Every movement was instantly hushed about the
table—the guests leaned forward, some of them half
rising in their earnestness to hear; the old man's voice
trembled, and sunk lower; the Poles dropped their
heads upon their bosoms, and the whole company
were strongly affected. His manner suddenly changed
at this moment, in a degree that would have seemed
too dramatic, if the strong excitement had not sustained
him. He spoke indignantly of the Russian barbarity
toward Poland—assured the exiles of the strong
sympathy felt by the great mass of the French people
in their cause, and expressed his confident belief that
the struggle was not yet done, and the time was near
when, with France at her back, Poland would rise and
be free. He closed, amid tumultuous acclamation,
and all the Poles near him kissed the old man, after
the French manner, upon both his cheeks.

This speech was followed by several others, much
to the same effect. Dr. Bowring replied handsomely,
in French, to some compliment paid to his efforts on
the “question of reform,” in England. Cesar Moreau,
the great schemist, and founder of the Academie d'Industrie,
said a few very revolutionary things quite emphatically,
rolling his fine visionary-looking eyes about
as if he saw the “shadows cast before” of coming
events; and then rose a speaker, whom I shall never
forget—he was a young Polish noble, of about nineteen,
whose extreme personal beauty and enthusiastic
expression of countenance had particularly arrested
my attention in the drawing-room, before dinner. His
person was slender and graceful—his eye and mouth
full of beauty and fire, and his manner had a quiet native
superiority, that would have distinguished him
anywhere. He had behaved very gallantly in the
struggle, and some allusion had been made to him in
one of the addresses. He rose modestly, and half unwillingly,
and acknowledged the kind wishes for his
country in language of great elegance. He then went
on to speak of the misfortunes of Poland, and soon
warmed into eloquence of the most vivid earnestness
and power. I never was more moved by a speaker—
he seemed perfectly unconscious of everything but the
recollections of his subject. His eyes swam with
tears and flashed with indignation alternately, and his
refined spirited mouth assumed a play of varied expression,
which, could it have been arrested, would have
made a sculptor immortal. I can hardly write extravagantly
of him, for all present were as much excited
as myself. One ceases to wonder at the desperate
character of the attempt to redeem the liberty of a
land when he sees such specimens of its people. I
have seen hundreds of Poles, of all classes, in Paris,
and I have not yet met with a face of even common
dulness among them.

You have seen by the papers, I presume, that a
body of several thousand Poles fled from Warsaw, after
the defeat, and took refuge in the northern forests of
Prussia. They gave up their arms under an assurance
from the king that they should have all the rights of
Prussian subjects. He found it politic afterward to
recall his protection, and ordered them back to Poland.

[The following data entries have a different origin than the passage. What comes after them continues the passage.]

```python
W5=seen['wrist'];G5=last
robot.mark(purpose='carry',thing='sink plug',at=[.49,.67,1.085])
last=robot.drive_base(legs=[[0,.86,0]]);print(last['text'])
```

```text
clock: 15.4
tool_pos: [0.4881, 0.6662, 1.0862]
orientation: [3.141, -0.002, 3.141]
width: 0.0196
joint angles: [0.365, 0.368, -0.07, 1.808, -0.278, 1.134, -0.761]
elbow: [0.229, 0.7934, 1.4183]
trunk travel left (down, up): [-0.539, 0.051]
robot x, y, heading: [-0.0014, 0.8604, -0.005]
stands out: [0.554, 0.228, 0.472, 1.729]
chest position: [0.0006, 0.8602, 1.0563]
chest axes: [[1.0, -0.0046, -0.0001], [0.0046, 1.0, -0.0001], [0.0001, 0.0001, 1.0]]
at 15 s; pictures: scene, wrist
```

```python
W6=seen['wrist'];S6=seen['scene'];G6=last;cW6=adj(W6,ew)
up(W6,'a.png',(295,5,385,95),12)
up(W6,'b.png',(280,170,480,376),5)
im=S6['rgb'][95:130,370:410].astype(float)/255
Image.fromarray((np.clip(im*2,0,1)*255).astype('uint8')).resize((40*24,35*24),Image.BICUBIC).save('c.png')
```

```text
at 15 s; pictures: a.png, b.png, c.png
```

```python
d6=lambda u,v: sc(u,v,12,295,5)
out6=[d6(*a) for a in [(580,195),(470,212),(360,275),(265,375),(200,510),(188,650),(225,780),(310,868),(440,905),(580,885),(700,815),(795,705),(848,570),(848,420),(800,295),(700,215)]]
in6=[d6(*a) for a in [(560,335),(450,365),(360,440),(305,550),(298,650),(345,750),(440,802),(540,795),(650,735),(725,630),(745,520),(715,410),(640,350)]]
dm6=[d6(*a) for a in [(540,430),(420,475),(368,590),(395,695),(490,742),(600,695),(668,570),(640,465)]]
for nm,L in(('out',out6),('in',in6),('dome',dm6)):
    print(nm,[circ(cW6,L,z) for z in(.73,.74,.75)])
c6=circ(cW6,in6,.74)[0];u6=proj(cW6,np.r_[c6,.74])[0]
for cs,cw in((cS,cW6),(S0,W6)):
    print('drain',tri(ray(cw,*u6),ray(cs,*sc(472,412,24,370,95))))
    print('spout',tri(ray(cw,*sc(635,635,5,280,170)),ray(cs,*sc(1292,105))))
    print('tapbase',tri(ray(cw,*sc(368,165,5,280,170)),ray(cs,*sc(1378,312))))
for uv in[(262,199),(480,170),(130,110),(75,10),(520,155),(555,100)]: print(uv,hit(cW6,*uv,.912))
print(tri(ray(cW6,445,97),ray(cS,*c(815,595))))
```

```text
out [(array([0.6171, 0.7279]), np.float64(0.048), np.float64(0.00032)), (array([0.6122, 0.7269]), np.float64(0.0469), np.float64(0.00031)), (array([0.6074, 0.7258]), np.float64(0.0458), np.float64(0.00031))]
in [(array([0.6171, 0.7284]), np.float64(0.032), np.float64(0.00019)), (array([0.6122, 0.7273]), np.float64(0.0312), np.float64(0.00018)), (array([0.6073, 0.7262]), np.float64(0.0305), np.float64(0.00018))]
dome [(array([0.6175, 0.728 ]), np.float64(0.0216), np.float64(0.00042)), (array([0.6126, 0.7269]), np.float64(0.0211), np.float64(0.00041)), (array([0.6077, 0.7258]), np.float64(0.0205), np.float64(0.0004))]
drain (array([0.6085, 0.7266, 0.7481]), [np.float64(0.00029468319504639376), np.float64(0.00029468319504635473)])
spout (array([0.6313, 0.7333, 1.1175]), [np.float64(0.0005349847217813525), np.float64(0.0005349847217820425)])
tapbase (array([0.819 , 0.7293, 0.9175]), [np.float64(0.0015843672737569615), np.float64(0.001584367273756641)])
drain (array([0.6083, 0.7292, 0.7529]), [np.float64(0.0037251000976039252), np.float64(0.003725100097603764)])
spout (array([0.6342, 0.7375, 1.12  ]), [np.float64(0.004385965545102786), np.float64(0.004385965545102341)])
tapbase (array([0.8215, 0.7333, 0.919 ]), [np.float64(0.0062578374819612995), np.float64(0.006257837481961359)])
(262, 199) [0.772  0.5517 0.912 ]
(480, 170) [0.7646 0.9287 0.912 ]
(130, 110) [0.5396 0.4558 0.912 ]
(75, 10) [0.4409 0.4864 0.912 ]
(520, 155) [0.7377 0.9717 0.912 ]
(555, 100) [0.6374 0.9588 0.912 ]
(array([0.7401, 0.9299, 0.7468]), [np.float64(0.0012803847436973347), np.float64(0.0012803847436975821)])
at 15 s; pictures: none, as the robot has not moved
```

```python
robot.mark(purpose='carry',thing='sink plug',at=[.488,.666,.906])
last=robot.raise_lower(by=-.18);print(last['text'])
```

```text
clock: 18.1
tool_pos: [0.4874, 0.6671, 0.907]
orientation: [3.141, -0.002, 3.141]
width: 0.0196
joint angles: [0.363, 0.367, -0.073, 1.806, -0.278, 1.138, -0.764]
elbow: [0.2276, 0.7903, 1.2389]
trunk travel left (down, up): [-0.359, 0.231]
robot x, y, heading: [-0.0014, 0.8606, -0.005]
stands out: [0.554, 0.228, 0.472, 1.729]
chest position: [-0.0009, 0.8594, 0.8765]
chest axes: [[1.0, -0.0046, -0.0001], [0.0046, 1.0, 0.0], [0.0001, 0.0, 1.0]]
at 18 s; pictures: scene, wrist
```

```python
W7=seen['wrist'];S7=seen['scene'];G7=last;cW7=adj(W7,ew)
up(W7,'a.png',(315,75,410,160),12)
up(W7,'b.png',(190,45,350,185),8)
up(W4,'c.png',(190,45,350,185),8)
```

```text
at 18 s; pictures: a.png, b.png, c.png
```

They refused to go, and were surrounded by a detachment
of his army, and the orders given to fire upon
them. The soldiers refused, and the Poles, taking
advantage of the sympathy of the army, broke through
the ranks, and escaped to the forest, where, at the last
news, they were armed with clubs, and determined to
defend themselves to the last. The consequence of a
return to Poland would be, of course, an immediate
exile to Siberia. The Polish committee, American
and French, with General Lafayette at their head,
have appropriated a great part of their funds to the relief
of this body, and our countryman, Dr. Howe, has
undertaken the dangerous and difficult task of carrying
it to them. He left Paris for Brussels, with letters
from the Polish generals, and advices from Lafayette
to all Polish committees upon his route, that they
should put all their funds into his hands. He is a gallant
fellow, and will succeed if any one can; but he
certainly runs great hazard. God prosper him!